境内に完成した宝物殿で展示されてる剣鉾や掛け軸(京都市東山区・粟田神社)

境内に完成した宝物殿で展示されてる剣鉾や掛け軸(京都市東山区・粟田神社)

 京都市東山区の粟田神社に、社宝を常設展示する宝物殿が完成した。粟田焼や七宝細工など地域の伝統産業にまつわる奉納品のほか、秋の祭礼「粟田祭」で使われる剣鉾などを紹介、平安時代創建の神社と氏子区域が歩んできた歴史を感じさせる逸品が並ぶ。
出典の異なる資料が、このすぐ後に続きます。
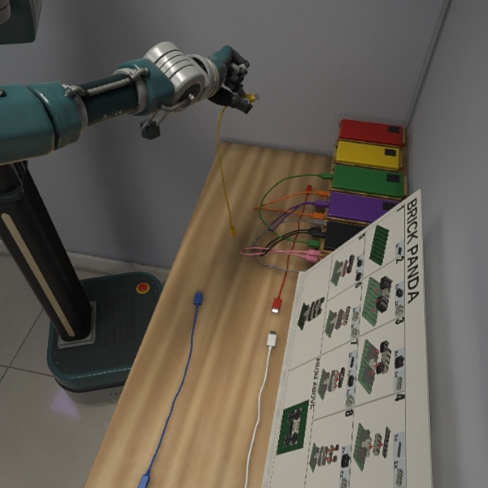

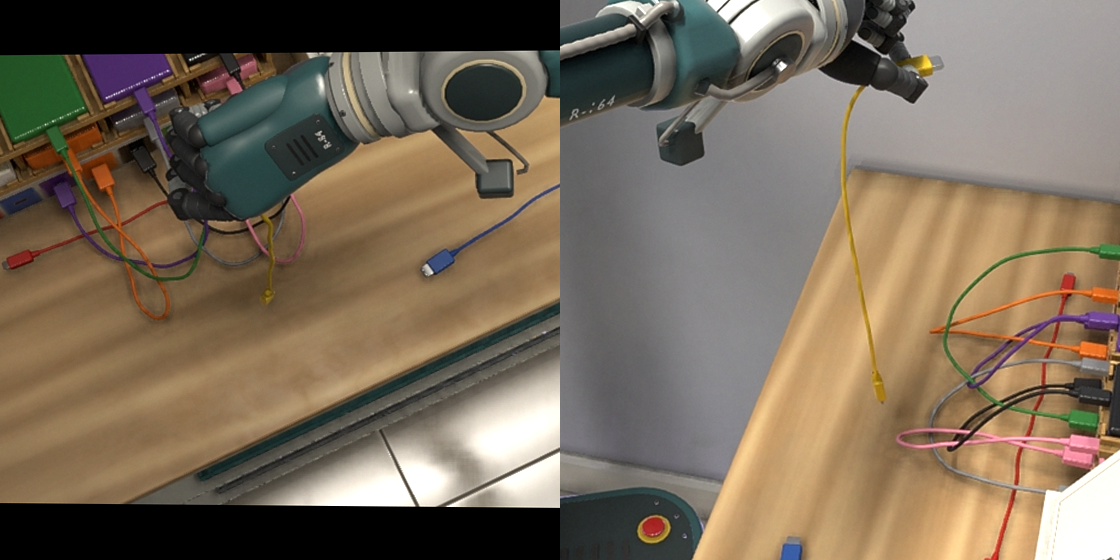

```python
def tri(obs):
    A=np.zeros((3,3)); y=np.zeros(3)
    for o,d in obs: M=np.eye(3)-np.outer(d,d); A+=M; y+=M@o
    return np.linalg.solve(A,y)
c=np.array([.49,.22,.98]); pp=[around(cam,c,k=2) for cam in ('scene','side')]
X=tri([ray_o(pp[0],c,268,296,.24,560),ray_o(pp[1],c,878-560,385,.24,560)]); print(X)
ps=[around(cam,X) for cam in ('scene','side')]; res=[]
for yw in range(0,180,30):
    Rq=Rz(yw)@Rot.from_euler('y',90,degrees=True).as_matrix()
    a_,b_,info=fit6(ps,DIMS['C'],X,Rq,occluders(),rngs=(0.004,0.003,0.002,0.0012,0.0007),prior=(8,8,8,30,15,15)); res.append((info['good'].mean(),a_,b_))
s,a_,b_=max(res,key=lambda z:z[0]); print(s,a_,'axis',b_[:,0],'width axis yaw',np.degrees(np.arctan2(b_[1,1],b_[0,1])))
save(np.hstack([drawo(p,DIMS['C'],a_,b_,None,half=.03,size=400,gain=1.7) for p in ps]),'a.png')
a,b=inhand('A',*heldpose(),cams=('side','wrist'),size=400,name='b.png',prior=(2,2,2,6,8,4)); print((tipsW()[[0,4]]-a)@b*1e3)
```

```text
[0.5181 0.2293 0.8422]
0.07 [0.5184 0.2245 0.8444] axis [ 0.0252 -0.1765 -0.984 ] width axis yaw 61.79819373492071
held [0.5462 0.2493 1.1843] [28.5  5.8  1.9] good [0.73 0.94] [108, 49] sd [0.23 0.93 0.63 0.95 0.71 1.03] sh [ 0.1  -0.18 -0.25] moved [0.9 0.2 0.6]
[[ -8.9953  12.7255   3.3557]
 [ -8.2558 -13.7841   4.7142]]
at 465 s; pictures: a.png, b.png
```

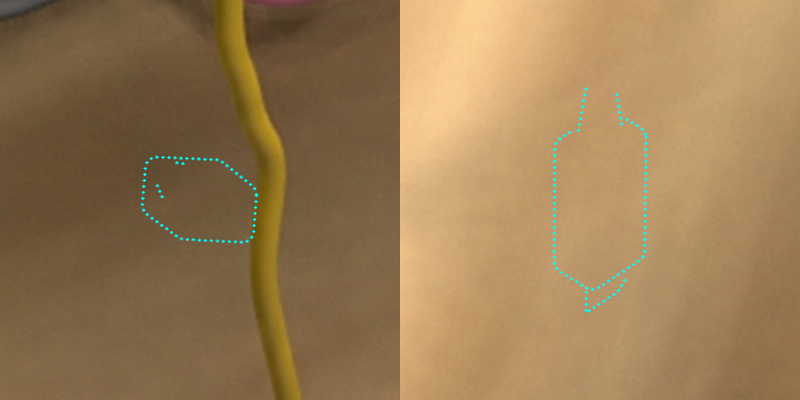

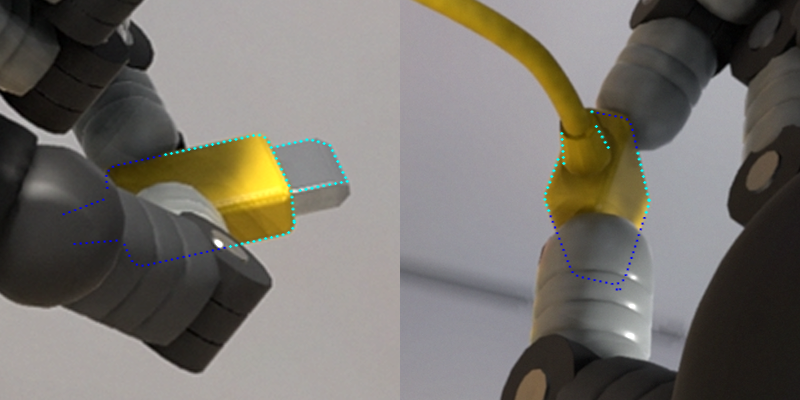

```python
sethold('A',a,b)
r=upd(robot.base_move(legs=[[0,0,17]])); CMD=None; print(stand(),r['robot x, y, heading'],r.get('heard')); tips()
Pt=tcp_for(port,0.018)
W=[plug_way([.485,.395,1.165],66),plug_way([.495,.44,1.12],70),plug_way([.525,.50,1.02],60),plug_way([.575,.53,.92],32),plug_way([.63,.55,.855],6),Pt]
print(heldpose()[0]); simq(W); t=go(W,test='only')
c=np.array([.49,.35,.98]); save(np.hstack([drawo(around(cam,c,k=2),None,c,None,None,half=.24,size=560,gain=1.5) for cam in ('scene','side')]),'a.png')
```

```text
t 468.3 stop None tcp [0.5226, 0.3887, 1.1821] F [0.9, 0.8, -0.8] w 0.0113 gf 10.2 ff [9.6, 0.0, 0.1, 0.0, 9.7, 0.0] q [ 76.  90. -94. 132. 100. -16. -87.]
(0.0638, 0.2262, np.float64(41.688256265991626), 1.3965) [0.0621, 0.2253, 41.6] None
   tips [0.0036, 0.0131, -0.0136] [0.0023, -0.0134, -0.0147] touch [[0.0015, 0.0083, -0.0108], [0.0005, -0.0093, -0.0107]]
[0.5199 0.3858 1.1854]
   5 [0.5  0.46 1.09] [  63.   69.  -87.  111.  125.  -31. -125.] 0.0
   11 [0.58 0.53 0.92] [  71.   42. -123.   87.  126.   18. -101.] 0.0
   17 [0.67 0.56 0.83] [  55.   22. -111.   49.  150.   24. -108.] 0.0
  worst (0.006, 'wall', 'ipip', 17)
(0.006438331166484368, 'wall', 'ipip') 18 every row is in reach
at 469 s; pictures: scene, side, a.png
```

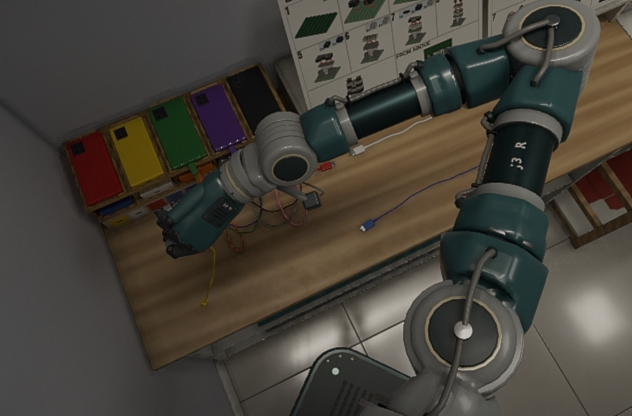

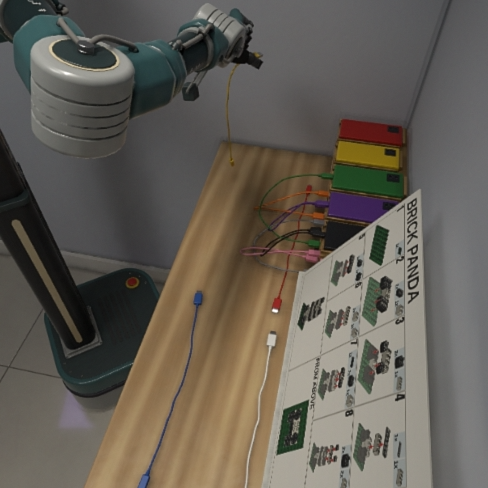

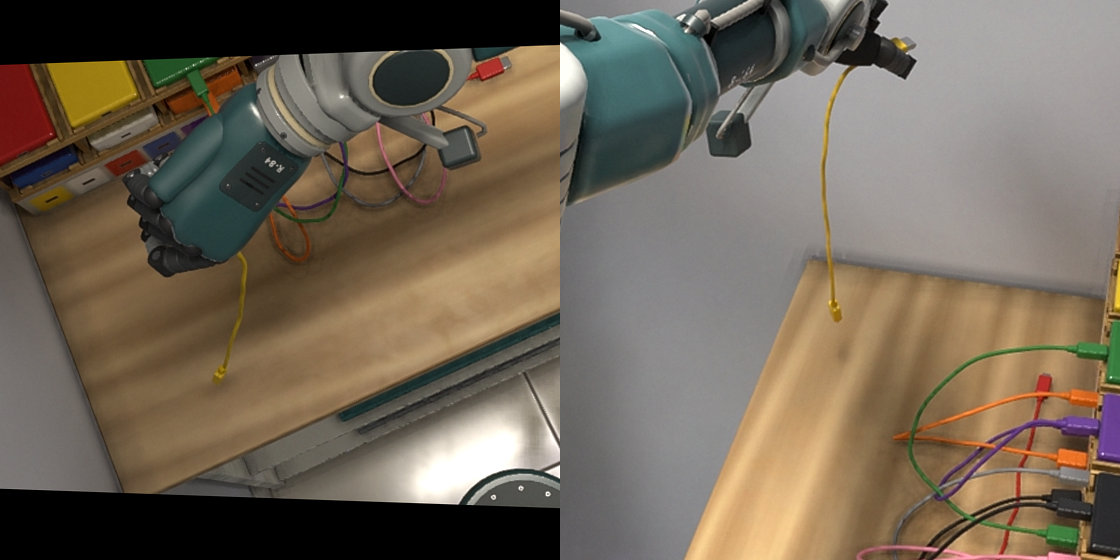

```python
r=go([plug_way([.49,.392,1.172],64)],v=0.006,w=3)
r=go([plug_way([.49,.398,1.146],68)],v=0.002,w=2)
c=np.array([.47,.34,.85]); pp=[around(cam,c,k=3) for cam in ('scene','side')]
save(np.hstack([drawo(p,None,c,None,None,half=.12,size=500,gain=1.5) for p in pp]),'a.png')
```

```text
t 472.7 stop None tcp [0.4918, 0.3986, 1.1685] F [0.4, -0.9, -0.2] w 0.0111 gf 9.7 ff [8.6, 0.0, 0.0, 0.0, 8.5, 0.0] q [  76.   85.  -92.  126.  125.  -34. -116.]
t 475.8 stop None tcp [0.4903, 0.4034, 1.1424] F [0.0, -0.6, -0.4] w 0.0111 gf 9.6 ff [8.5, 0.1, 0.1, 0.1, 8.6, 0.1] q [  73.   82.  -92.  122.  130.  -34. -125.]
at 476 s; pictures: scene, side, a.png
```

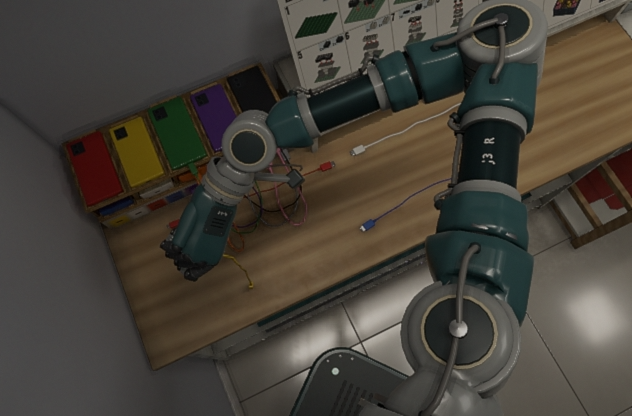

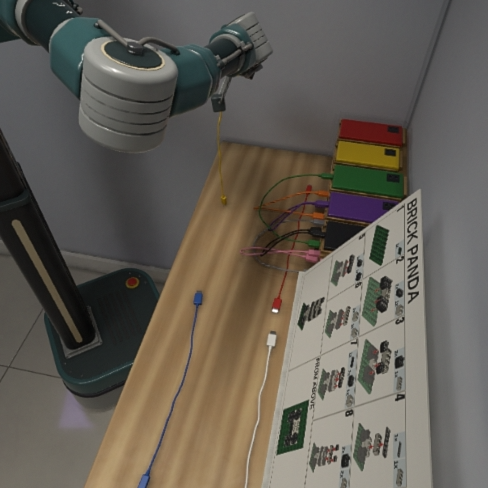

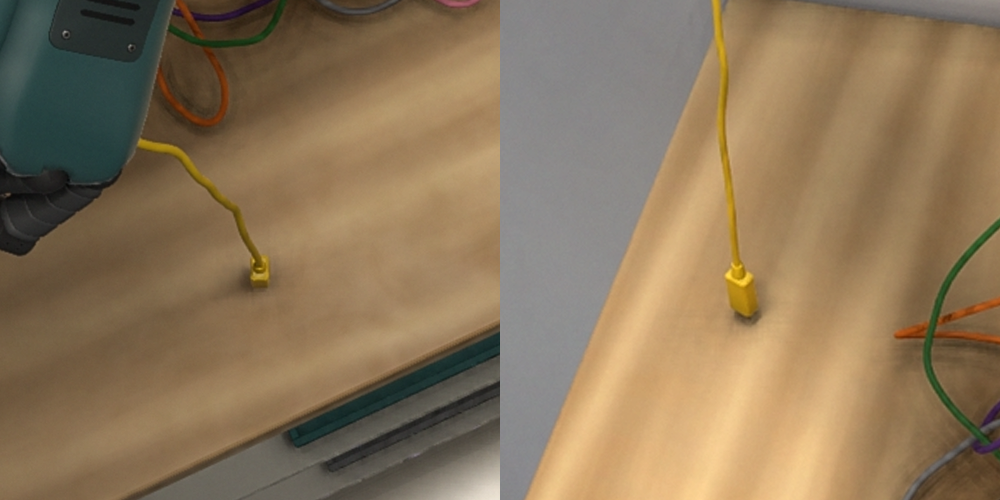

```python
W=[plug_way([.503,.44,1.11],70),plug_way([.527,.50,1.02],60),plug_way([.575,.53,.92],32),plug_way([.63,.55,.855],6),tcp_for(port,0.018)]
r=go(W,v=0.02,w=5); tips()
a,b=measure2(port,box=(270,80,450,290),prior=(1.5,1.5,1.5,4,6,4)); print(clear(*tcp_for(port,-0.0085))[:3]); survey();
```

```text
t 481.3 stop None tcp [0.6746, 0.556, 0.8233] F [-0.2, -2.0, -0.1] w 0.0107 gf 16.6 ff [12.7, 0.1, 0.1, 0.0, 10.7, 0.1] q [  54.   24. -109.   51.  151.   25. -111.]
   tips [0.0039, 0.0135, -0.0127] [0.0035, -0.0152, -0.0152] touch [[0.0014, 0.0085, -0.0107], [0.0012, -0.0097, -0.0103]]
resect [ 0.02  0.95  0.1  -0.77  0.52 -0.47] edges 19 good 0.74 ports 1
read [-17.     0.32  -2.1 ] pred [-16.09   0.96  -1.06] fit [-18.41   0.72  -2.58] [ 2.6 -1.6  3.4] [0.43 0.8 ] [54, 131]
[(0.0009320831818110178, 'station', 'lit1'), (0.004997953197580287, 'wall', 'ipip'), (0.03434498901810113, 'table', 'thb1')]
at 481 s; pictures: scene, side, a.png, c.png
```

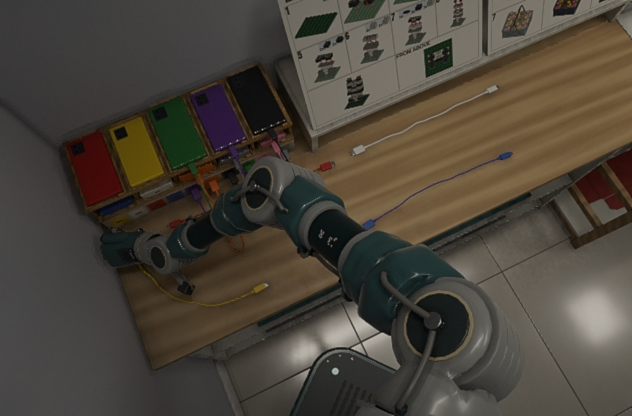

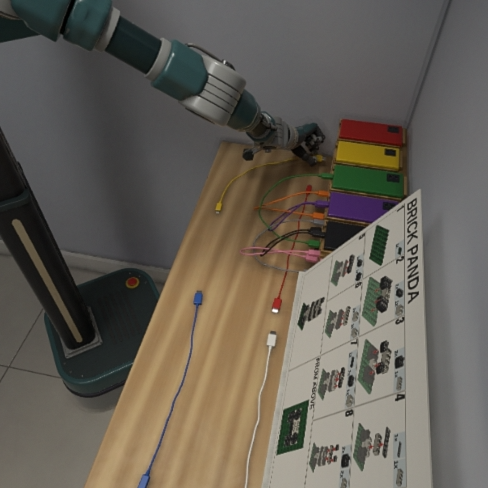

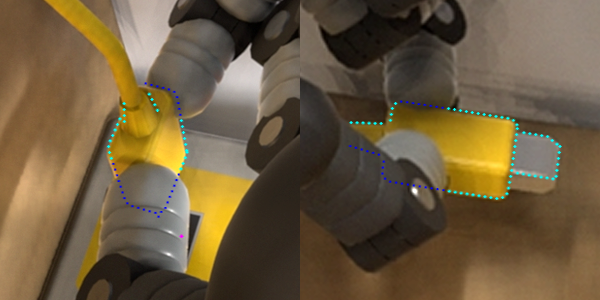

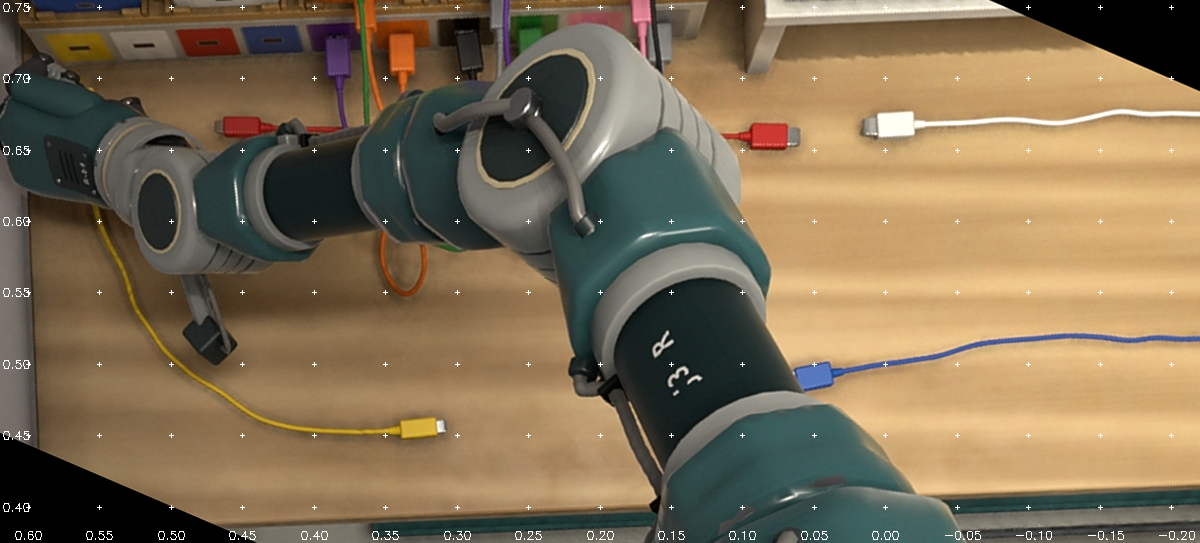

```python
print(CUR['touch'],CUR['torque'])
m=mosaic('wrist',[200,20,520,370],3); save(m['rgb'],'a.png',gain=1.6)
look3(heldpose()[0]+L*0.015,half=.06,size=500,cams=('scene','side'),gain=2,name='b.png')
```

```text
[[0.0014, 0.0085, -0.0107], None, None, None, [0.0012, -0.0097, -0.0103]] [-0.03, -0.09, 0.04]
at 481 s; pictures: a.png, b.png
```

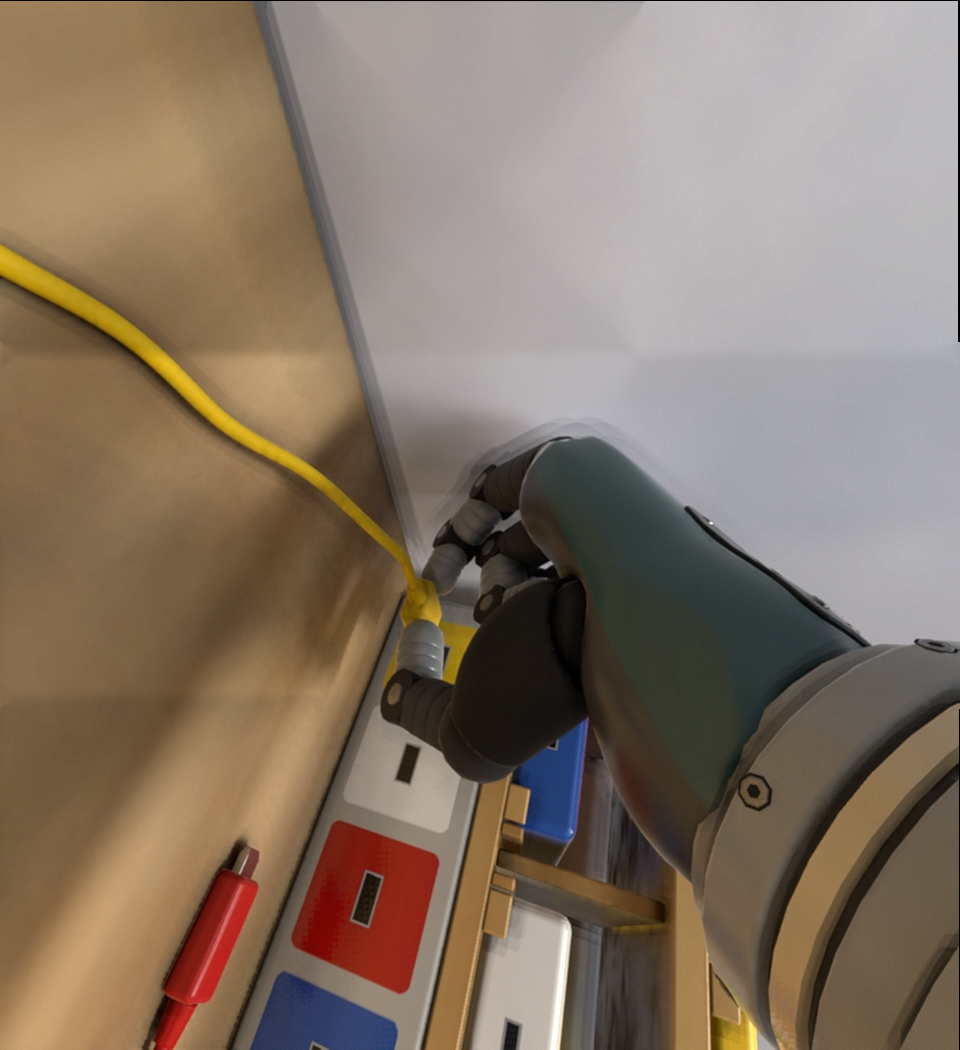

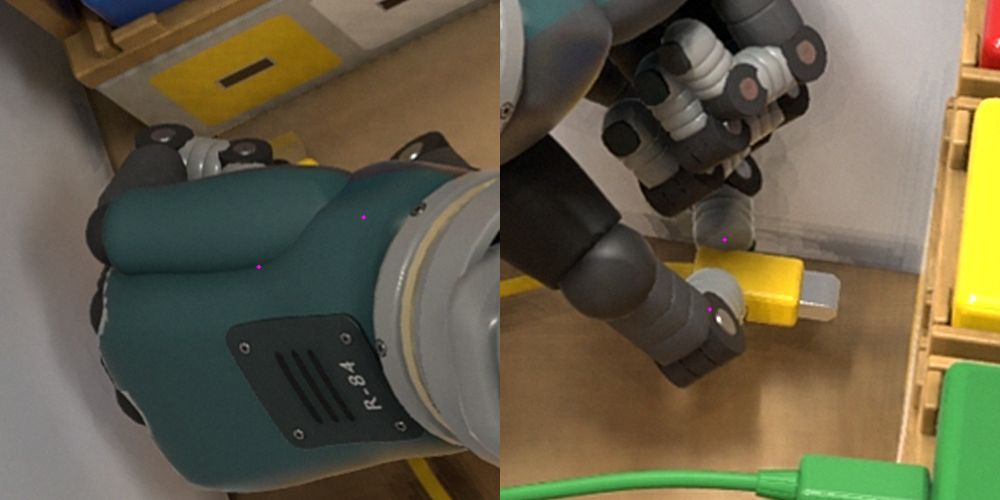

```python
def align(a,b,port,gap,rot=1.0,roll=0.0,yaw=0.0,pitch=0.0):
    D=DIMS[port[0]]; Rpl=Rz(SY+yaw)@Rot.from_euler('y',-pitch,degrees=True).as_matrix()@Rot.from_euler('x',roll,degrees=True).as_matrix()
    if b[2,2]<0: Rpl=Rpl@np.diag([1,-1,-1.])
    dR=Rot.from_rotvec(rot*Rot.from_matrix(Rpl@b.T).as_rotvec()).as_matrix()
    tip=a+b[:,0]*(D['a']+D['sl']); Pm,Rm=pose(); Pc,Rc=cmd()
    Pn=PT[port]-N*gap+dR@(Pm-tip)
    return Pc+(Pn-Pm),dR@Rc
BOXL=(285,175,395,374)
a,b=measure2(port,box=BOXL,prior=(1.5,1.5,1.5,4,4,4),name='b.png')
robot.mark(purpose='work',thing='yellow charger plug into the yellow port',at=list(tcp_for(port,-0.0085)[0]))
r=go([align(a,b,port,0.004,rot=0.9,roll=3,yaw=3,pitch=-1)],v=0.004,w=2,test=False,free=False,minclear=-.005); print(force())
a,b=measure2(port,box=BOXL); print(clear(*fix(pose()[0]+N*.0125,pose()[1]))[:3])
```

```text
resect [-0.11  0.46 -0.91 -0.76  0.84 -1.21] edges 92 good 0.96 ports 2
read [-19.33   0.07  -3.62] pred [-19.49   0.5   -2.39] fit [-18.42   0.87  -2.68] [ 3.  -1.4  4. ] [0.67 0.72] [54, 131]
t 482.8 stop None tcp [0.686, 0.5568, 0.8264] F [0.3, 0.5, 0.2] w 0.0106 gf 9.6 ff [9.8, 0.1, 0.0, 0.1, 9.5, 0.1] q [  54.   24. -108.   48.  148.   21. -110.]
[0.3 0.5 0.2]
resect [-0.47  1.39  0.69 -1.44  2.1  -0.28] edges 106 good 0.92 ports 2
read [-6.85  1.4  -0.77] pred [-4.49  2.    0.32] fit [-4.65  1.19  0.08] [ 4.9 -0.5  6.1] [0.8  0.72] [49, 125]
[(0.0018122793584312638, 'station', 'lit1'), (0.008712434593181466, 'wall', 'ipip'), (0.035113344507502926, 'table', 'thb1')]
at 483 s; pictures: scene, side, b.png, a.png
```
 老朽化していた絵馬堂を改修した。古い柱などは生かしつつ、瓦ぶきの屋根を銅ぶきにしたり建て増したりして約30平方メートルの展示室を整えた。


 一帯は鎌倉時代には刀工の一派「粟田口派」が活躍したほか、江戸時代初期には粟田焼と呼ばれる焼きものの産地となった。これらの伝統を伝える宝物が神社に受け継がれており、宝物殿の整備は先代宮司の時からの悲願だったという。


 大正時代に1万日連続での参拝を達成した氏子が記念に奉納した絵馬などもあり、佐々貴敏道宮司は「蔵にしまわれたままの宝物も多く、この機会に参拝者に広く公開していきたい」と話している。


 開館は午前8時半~午後4時半。不定休、入館は無料。